Here, now, I’m happy for that, as while the first part of my day has been many miles of Autostrade, that’s Italian for highway, but now the road’s just gotten a lot more interesting. The DB11 AMR excelled on expansive, multiple lanes that make up the arterial automotive lines of communication through the Italian landscape, but we’re headed off them, to Cortina d’Ampezzo.


Photos: Max Earey

That’s a ski resort, which means mountains. Which means mountain roads. The DB11 AMR is being tasked with that clichéd mountain pass at the end of a long day on the road. There’s a reason clichés exist though, because they do actually happen. It’s a tough brief for any car, but as a GT car the DB11 AMR should be able to take it in its stride.

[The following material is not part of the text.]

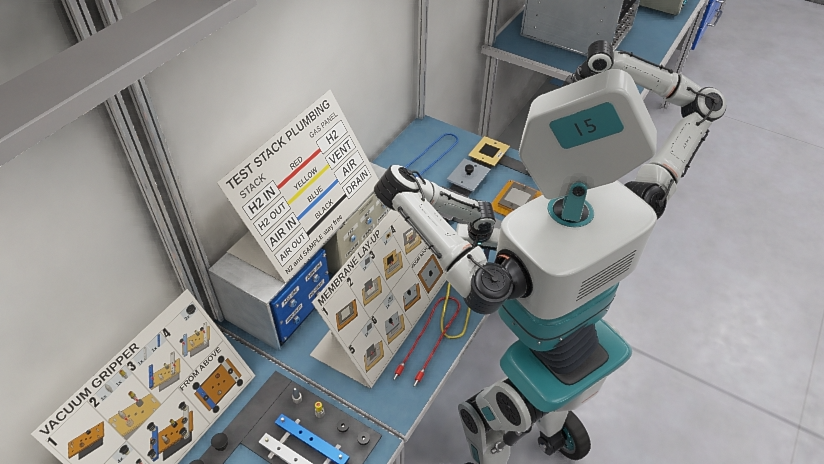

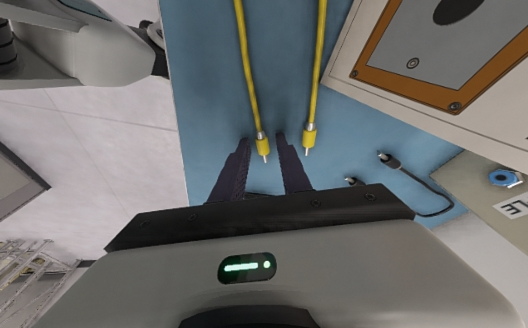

The first impressions are positive. Yes, it’s big, the DB11 AMR’s cabin might be beautifully finished, and now, something relatively new to Aston Martin, work with a polished clarity that’s sensible and understandable, that alone making the journey thus far less frustrating. It’s sports car in its dimensions inside, that’s to say tight without being claustrophobic, that rather at odds with its dimensions outside.

If there’s a complaint as the roads get narrower, and the bends tighter, it’s the view out. The scuttle is high on the DB11, which has everything to do with the fact the 5.2-litre twin-turbo V12 is situated so far back in the chassis. Front mid-engined, then, that meaning the occasional craning of your neck to try to see down its expansive bonnet. Placing the DB11 AMR takes a bit of time, then, but the changes the AMR brought bring it the accuracy that makes that possible, or at least significantly improves on it.

That half millimetre thicker anti-roll bar must be doing its thing, in unison with all the other changes that elevate the AMR to another level, and one that’s clear here. As the elevation gains the temperature plummets, snow, apparent earlier at the side of the roads is now in places on it, this AMR differing in one way over the last one I drove. It’s still on Bridgestones, only not the usual S007 tyres, but Bridgestone’s Blizzak LM001, with its compounds and cut designed to cope with the conditions it’s facing.

There’s always a tentative build up to running on wet, snowy and sometimes icy roads on a winter tyre. There’s a disconnect, a feeling of incredulity that you’ve got any grip and traction, let alone enough to allow you to exploit, and enjoy the sort of outputs the AMR delivers.

The transport around here might more usually have a third of the Aston Martin’s power, but it’s typically driving double the axles. You could be forgiven for thinking that the V12 grand tourer would have its wings clipped, denied progress by the paucity of traction, but those tyres work, allowing the DB11 AMR to genuinely take on this, the trickiest facet of its expansive brief.


Photos: Max Earey

The sharper, more accurate nose I experienced at the car’s launch is still obvious, the steering weighting fine, there even a touch of feel at your hands. The greater wheel control is obvious, too, thanks in no small part to the loss of some unsprung weight, aiding in the control, while also benefitting the ride quality. The dampers, adjustable to suit via a switch on the steering wheel provide cosseting comfort, the other modes a bit too focussed, and not aiding traction here, it not losing its agility despite the softer setting. It’s surefooted, sharp yet easy at the same time, demonstrating the agility and athleticism you want, yet not being so focussed and demanding to make it tiresome.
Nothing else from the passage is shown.